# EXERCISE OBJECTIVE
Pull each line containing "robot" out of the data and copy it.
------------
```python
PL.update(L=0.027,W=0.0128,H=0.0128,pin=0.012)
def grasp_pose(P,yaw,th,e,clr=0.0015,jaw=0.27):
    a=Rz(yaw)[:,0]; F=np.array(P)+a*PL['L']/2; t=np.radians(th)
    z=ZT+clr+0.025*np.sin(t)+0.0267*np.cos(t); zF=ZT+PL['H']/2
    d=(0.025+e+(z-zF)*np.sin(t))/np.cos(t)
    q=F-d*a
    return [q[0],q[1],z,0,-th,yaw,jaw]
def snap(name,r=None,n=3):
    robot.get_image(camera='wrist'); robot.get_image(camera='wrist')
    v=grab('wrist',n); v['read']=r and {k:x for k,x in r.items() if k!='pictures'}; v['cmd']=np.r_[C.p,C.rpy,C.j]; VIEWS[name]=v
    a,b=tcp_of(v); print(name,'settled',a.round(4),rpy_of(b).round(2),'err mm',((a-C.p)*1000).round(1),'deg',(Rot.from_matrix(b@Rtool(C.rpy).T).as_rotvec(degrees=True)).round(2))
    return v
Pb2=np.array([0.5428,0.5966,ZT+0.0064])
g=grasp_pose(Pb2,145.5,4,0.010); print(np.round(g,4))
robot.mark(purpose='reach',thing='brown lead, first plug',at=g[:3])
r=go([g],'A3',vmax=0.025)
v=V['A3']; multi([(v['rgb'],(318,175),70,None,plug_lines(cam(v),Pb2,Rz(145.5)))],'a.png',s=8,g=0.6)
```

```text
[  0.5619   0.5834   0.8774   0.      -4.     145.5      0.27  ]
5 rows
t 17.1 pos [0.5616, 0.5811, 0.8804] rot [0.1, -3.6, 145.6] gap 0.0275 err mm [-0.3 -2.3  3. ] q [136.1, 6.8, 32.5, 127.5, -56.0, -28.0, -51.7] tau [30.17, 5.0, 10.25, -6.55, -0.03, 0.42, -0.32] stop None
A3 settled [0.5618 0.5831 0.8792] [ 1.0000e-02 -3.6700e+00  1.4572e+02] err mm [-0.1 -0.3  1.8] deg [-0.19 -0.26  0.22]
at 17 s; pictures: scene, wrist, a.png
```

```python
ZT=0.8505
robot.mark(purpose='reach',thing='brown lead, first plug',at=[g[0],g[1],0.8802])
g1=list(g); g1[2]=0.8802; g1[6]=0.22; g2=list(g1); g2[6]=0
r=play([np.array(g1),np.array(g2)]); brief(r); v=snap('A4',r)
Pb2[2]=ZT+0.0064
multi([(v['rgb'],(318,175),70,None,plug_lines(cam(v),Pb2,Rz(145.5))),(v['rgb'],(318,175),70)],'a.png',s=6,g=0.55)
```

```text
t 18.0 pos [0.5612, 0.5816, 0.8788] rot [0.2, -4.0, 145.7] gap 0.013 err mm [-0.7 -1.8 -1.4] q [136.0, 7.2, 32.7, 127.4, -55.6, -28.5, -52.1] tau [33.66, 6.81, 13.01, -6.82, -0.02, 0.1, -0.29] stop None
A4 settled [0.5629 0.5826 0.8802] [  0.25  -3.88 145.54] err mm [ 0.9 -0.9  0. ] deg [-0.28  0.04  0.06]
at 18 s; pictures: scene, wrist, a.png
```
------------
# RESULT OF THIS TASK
    robot.get_image(camera='wrist'); robot.get_image(camera='wrist')
robot.mark(purpose='reach',thing='brown lead, first plug',at=g[:3])
robot.mark(purpose='reach',thing='brown lead, first plug',at=[g[0],g[1],0.8802])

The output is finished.